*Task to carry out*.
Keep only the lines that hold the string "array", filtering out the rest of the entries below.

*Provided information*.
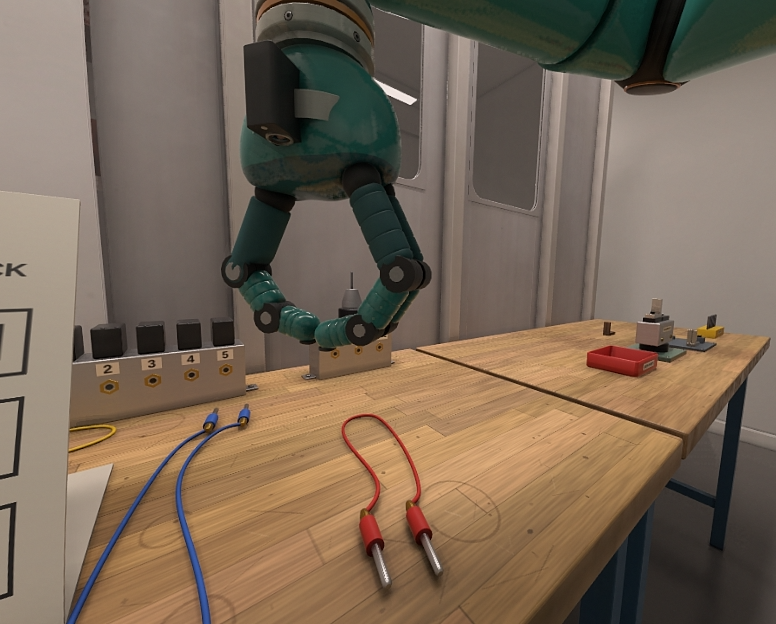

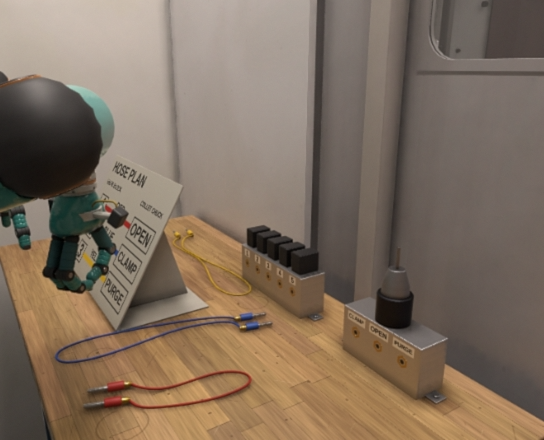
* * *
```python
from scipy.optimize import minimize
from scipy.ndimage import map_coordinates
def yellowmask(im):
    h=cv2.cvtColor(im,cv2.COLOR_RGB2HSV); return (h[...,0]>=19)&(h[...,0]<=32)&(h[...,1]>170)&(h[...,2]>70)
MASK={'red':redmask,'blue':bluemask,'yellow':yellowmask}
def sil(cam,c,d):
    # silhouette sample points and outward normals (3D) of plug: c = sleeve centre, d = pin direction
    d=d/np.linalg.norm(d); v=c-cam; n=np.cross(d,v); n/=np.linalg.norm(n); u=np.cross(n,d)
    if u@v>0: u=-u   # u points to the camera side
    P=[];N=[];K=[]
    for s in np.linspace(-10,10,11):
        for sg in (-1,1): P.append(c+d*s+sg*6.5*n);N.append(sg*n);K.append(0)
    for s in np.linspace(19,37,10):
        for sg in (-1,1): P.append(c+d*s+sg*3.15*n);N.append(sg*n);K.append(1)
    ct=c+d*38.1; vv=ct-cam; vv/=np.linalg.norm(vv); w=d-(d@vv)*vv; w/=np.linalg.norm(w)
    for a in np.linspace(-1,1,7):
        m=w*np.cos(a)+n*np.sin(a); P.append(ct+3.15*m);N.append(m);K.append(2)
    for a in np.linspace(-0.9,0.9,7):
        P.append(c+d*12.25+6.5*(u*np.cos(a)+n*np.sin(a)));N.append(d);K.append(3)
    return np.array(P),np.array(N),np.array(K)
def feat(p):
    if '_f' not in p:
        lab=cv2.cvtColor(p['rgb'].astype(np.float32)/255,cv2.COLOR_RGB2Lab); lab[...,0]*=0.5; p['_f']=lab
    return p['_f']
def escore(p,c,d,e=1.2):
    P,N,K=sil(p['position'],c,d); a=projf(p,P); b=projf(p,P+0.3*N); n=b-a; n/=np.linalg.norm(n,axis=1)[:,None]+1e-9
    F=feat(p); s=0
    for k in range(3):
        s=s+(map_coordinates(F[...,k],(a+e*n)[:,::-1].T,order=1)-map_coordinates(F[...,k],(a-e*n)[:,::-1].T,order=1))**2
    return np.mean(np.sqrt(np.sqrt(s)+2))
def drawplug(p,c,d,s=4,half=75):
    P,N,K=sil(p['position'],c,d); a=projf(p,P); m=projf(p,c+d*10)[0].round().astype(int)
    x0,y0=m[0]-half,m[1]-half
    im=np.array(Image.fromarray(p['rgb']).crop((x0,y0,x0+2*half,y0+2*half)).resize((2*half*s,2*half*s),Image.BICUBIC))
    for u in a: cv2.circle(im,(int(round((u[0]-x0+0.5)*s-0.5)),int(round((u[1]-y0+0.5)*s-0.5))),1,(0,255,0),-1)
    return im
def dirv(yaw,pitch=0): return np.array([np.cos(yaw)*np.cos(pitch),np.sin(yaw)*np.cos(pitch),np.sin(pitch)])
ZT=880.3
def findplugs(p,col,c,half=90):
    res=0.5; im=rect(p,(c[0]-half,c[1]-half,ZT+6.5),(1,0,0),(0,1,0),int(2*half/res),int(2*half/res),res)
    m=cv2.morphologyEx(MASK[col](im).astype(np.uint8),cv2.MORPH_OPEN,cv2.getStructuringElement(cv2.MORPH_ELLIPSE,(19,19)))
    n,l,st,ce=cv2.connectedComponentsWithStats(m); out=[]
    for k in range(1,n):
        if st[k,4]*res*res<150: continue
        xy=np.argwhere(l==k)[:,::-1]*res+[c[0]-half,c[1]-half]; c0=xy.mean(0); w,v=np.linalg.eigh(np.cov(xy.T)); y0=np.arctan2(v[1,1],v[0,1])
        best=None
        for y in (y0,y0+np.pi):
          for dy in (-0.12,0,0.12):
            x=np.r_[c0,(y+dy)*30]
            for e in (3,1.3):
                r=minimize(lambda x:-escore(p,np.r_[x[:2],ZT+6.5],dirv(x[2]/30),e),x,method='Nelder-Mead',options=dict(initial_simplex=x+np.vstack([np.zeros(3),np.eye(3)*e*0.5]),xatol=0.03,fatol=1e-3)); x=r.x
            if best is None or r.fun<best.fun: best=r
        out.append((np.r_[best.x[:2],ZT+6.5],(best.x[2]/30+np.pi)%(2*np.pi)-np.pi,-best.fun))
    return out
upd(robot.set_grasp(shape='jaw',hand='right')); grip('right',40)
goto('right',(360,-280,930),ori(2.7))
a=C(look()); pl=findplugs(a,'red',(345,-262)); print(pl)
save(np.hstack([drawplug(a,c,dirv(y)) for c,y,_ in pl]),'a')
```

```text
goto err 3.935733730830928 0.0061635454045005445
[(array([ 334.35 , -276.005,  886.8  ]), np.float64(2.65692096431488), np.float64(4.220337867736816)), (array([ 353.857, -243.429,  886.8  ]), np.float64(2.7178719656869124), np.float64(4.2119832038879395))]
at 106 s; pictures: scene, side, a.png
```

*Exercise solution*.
    return np.array(P),np.array(N),np.array(K)
    im=np.array(Image.fromarray(p['rgb']).crop((x0,y0,x0+2*half,y0+2*half)).resize((2*half*s,2*half*s),Image.BICUBIC))
def dirv(yaw,pitch=0): return np.array([np.cos(yaw)*np.cos(pitch),np.sin(yaw)*np.cos(pitch),np.sin(pitch)])
[(array([ 334.35 , -276.005,  886.8  ]), np.float64(2.65692096431488), np.float64(4.220337867736816)), (array([ 353.857, -243.429,  886.8  ]), np.float64(2.7178719656869124), np.float64(4.2119832038879395))]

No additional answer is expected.